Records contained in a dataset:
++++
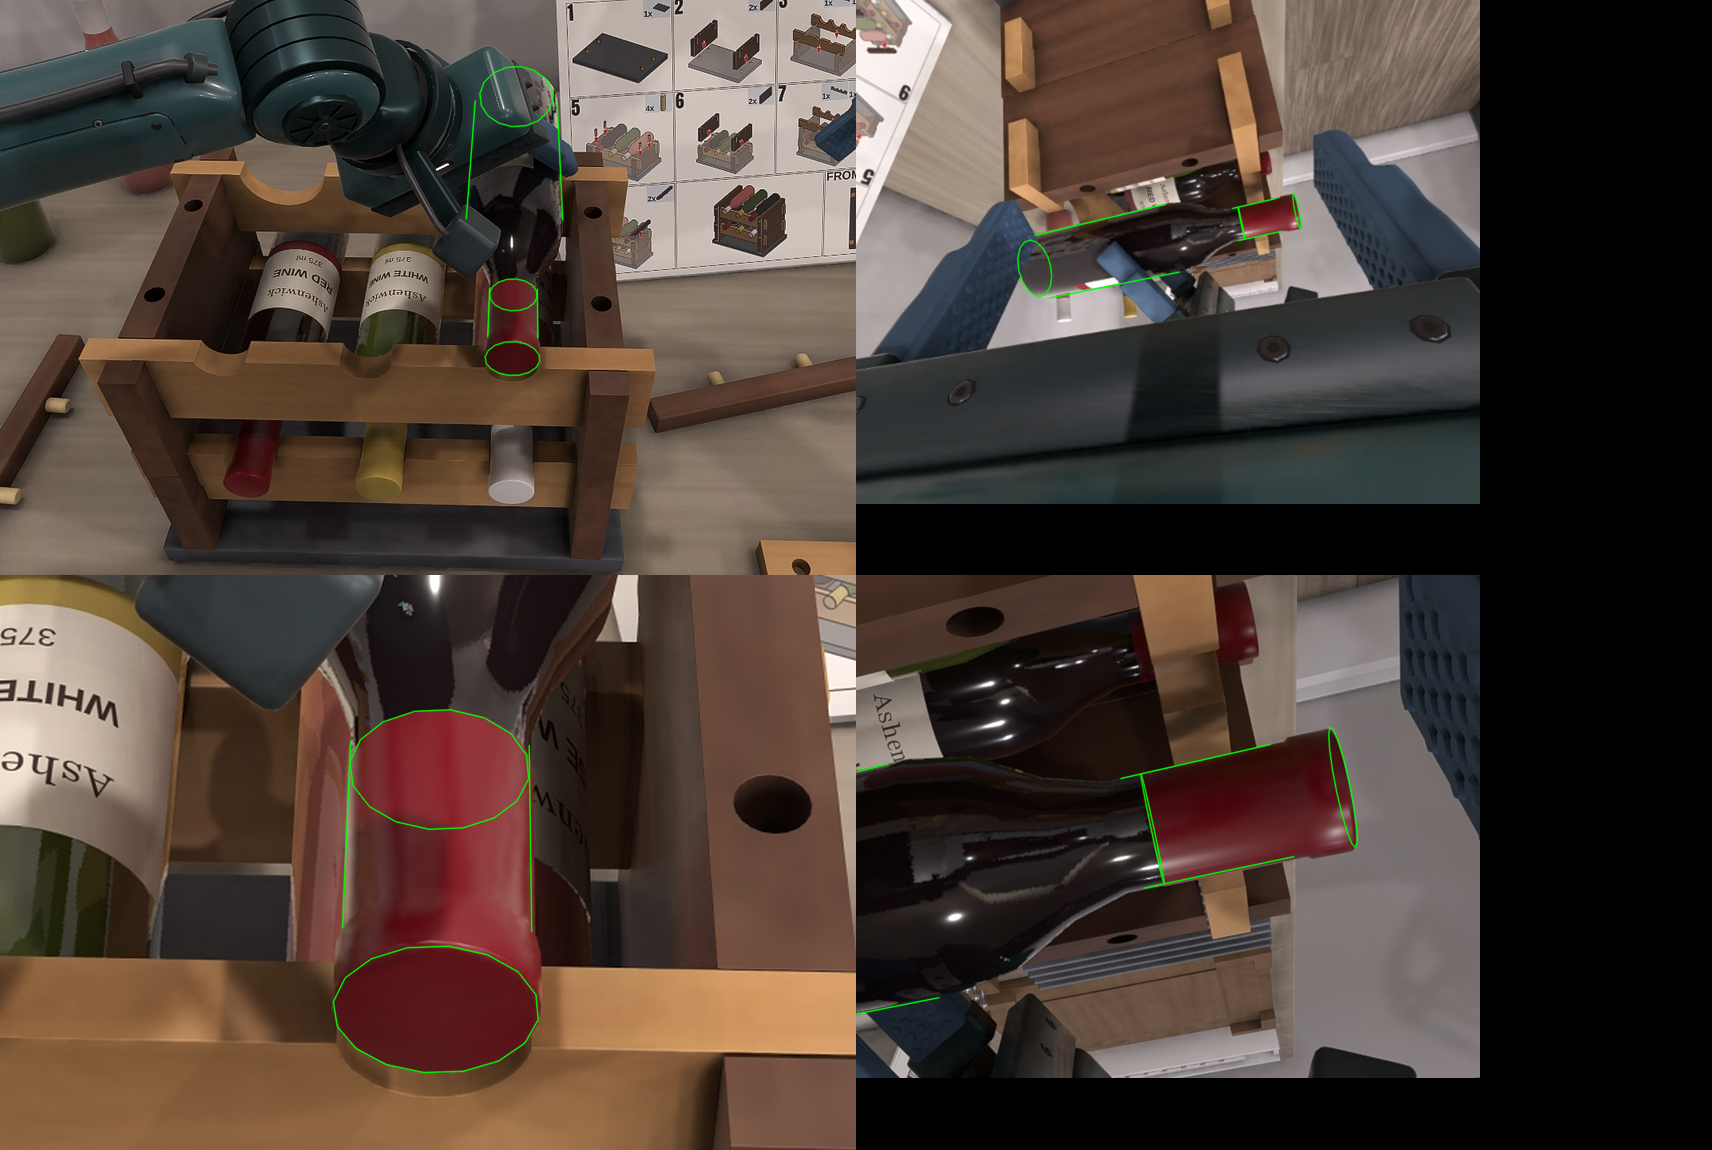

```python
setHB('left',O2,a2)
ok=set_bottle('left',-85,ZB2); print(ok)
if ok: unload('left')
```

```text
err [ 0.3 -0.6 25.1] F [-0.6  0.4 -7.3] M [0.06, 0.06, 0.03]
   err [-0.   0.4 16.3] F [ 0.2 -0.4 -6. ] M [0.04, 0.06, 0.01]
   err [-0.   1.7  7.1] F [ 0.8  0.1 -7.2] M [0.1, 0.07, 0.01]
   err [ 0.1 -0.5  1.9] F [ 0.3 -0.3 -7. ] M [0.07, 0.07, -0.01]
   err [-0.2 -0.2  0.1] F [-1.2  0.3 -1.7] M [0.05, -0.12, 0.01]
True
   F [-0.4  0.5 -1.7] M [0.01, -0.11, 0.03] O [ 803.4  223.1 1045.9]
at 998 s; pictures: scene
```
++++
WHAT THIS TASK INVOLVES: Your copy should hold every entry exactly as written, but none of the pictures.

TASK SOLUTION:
```python
setHB('left',O2,a2)
ok=set_bottle('left',-85,ZB2); print(ok)
if ok: unload('left')
```

```text
err [ 0.3 -0.6 25.1] F [-0.6  0.4 -7.3] M [0.06, 0.06, 0.03]
   err [-0.   0.4 16.3] F [ 0.2 -0.4 -6. ] M [0.04, 0.06, 0.01]
   err [-0.   1.7  7.1] F [ 0.8  0.1 -7.2] M [0.1, 0.07, 0.01]
   err [ 0.1 -0.5  1.9] F [ 0.3 -0.3 -7. ] M [0.07, 0.07, -0.01]
   err [-0.2 -0.2  0.1] F [-1.2  0.3 -1.7] M [0.05, -0.12, 0.01]
True
   F [-0.4  0.5 -1.7] M [0.01, -0.11, 0.03] O [ 803.4  223.1 1045.9]
at 998 s; pictures: scene
```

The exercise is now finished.